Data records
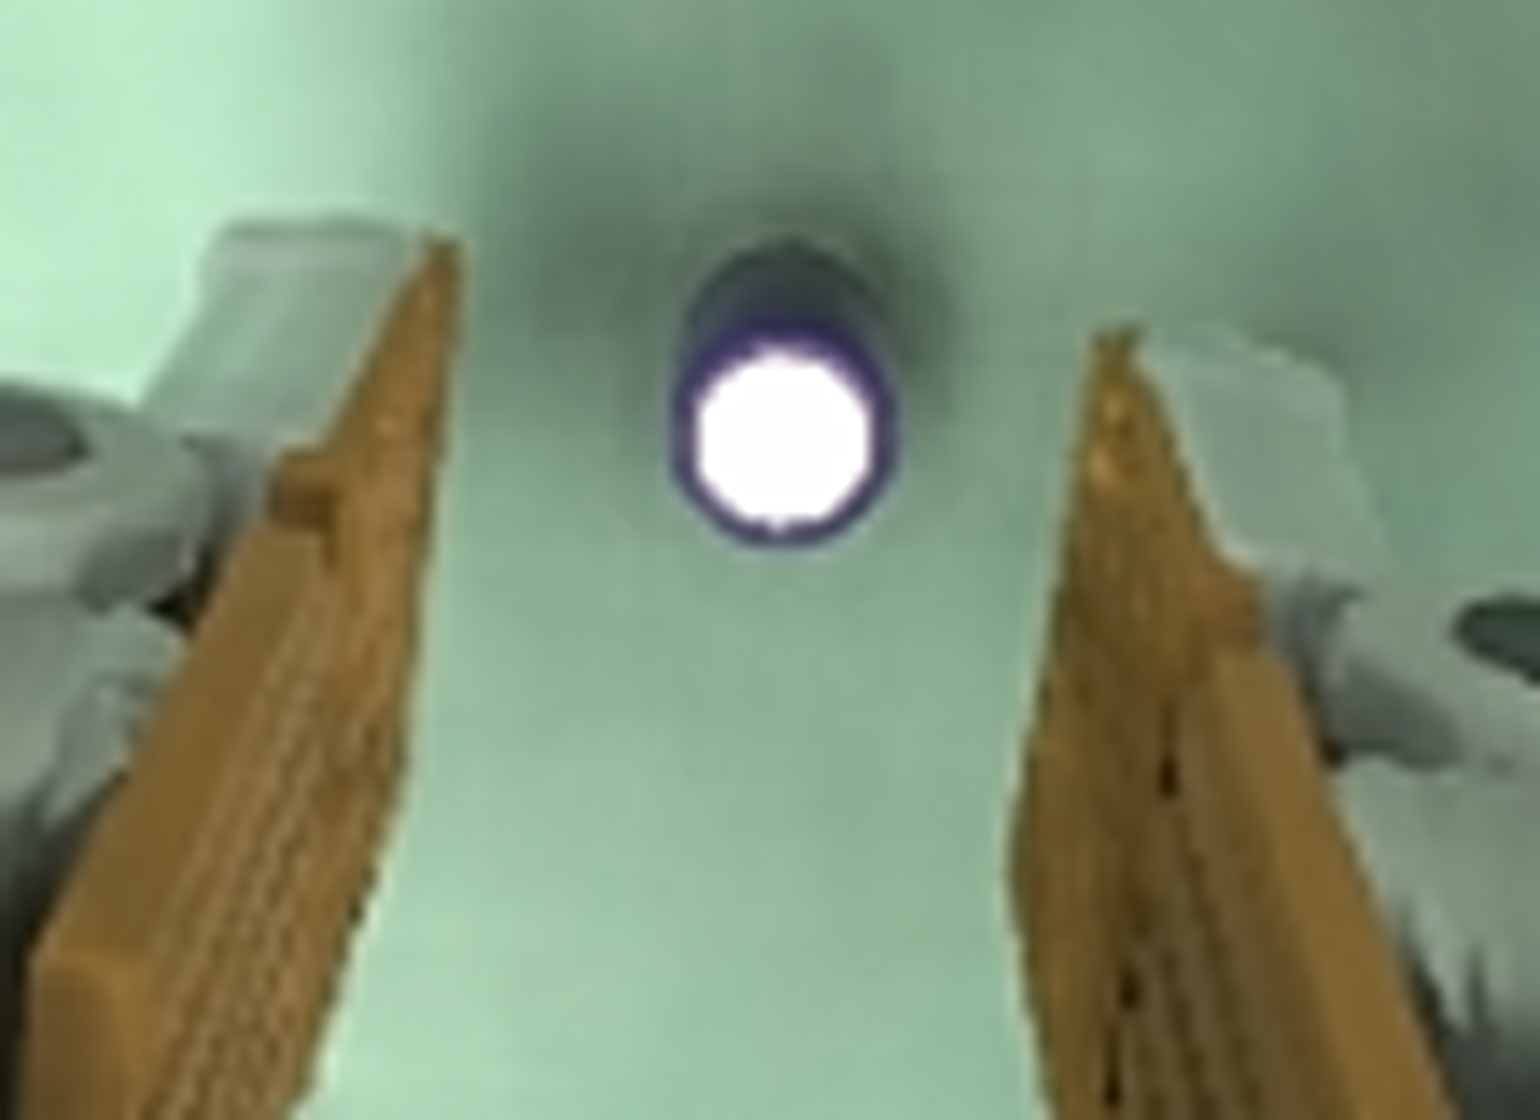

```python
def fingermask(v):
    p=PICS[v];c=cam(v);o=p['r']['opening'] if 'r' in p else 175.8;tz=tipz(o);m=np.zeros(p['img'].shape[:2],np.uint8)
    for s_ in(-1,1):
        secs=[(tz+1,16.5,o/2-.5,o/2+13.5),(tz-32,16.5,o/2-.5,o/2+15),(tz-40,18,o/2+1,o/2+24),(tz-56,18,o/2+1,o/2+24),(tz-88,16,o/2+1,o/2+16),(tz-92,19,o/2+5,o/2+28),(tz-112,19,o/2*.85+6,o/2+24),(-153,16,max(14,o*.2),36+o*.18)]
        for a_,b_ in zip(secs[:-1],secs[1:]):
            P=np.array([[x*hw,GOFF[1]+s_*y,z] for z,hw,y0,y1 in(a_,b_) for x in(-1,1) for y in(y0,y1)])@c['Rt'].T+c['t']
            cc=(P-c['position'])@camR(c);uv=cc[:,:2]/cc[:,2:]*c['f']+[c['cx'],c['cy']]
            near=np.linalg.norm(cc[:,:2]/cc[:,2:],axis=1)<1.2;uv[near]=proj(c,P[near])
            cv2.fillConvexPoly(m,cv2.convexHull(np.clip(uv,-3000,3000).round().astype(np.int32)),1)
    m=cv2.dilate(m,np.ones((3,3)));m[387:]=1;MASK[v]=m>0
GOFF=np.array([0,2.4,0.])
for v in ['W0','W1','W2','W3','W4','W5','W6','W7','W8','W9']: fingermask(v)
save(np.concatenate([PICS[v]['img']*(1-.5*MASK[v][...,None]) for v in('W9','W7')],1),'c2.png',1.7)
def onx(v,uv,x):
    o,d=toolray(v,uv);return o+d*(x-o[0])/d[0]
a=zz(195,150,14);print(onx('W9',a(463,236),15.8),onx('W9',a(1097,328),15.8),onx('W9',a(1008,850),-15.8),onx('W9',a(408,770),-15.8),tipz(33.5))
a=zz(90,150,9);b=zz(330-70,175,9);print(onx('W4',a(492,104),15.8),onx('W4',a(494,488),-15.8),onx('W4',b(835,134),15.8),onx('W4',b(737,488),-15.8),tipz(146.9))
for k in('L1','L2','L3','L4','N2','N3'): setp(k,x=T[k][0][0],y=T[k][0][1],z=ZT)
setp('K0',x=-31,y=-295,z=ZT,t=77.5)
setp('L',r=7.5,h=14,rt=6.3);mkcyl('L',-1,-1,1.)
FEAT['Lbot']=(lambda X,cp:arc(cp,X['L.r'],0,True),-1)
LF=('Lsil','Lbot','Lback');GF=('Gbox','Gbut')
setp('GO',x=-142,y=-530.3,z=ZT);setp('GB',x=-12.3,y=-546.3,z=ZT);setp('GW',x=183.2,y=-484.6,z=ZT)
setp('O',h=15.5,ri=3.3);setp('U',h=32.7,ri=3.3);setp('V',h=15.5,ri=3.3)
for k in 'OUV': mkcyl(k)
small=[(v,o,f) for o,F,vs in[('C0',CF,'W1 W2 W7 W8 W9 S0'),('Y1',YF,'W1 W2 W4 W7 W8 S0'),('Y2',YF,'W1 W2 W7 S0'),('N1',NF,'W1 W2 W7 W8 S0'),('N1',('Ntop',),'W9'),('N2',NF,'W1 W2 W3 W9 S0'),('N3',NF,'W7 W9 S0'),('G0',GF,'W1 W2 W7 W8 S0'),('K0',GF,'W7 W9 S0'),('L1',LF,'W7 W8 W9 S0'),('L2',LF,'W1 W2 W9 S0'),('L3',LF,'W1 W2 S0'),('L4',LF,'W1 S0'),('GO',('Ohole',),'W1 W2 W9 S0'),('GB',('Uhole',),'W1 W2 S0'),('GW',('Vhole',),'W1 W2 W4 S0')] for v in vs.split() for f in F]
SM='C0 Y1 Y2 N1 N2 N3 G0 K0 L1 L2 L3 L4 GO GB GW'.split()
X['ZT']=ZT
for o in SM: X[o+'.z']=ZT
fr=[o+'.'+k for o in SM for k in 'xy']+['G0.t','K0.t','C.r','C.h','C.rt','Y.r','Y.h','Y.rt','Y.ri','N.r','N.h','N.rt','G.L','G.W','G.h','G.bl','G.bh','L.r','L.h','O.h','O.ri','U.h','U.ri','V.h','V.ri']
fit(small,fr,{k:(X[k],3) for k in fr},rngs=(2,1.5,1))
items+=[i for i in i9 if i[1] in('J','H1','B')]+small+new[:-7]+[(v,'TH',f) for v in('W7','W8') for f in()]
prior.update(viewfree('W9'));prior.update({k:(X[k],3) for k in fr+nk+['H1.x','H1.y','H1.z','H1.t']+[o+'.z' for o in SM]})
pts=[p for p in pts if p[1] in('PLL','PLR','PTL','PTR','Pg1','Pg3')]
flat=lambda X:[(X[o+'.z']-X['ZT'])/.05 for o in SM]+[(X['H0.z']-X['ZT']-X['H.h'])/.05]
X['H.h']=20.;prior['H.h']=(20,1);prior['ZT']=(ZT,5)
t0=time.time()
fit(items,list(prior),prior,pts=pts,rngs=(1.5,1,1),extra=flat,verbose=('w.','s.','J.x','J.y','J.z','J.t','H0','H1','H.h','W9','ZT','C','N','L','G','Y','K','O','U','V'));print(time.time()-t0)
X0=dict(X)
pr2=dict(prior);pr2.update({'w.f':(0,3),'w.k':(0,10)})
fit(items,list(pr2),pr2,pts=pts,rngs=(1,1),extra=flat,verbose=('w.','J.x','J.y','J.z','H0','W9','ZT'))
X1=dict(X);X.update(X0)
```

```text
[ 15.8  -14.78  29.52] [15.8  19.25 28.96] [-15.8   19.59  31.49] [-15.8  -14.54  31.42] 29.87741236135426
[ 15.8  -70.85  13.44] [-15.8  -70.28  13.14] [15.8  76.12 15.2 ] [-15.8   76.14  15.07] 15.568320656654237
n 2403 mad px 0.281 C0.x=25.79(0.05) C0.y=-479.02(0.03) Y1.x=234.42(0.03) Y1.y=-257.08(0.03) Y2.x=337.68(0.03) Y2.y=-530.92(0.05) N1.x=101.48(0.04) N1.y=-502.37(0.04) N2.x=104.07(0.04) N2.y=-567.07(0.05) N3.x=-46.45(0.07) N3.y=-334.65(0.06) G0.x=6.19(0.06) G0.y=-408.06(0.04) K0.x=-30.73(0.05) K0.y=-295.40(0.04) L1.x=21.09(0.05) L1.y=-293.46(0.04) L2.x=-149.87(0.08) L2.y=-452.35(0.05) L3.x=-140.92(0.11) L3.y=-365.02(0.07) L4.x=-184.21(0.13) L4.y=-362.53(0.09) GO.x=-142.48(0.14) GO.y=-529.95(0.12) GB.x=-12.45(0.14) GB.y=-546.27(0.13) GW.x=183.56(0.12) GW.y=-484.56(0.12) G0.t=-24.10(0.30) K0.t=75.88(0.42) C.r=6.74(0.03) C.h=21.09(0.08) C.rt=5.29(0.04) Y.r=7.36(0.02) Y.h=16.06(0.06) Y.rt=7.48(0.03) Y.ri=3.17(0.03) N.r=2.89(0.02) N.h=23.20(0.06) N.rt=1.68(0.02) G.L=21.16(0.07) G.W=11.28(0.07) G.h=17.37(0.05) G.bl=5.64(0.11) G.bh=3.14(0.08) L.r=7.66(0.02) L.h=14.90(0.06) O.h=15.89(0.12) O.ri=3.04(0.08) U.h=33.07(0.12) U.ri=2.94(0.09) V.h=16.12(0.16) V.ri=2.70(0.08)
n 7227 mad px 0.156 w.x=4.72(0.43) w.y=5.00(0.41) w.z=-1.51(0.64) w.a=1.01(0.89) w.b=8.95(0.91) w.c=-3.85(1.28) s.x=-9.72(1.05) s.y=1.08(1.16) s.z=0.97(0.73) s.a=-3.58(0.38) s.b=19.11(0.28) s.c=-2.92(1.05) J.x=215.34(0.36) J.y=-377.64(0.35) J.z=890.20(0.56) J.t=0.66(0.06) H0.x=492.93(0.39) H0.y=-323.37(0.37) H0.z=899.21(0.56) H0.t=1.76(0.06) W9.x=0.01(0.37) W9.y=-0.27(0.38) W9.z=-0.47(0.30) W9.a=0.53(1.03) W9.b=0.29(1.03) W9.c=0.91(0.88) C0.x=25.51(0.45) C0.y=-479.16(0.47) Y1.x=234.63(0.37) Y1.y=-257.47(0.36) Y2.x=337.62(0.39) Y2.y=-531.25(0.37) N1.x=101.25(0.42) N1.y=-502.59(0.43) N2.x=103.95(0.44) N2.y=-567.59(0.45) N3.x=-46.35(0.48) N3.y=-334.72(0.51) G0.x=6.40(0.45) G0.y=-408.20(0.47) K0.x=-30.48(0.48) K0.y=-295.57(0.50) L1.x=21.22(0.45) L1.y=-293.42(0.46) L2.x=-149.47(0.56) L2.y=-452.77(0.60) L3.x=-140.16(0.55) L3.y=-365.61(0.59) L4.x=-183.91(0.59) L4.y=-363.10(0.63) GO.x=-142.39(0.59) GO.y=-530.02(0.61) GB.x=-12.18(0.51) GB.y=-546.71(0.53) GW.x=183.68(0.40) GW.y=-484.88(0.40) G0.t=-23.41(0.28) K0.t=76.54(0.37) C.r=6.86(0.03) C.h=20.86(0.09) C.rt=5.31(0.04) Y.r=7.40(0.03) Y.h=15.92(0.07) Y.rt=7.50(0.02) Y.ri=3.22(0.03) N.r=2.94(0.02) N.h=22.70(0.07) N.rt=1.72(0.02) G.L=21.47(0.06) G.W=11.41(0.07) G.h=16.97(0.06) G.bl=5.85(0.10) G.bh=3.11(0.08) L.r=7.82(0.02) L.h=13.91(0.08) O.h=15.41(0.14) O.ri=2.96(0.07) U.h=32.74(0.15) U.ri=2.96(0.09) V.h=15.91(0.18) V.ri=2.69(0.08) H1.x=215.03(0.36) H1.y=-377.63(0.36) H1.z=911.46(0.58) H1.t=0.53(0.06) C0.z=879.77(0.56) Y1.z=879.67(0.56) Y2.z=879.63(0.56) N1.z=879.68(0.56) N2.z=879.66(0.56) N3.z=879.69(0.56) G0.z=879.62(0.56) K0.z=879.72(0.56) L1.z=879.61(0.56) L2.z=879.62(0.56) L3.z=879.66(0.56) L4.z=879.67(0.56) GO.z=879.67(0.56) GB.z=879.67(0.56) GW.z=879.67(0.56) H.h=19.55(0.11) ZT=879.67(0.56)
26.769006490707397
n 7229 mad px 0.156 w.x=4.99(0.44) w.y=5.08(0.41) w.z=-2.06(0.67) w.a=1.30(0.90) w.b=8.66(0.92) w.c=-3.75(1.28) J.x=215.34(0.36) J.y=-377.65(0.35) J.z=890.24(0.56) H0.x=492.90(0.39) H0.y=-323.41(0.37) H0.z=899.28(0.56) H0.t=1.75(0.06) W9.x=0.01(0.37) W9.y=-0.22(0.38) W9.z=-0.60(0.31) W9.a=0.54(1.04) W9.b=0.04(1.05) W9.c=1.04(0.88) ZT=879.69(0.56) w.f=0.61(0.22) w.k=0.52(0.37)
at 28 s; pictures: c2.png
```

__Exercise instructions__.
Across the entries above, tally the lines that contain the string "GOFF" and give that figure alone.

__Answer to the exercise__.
2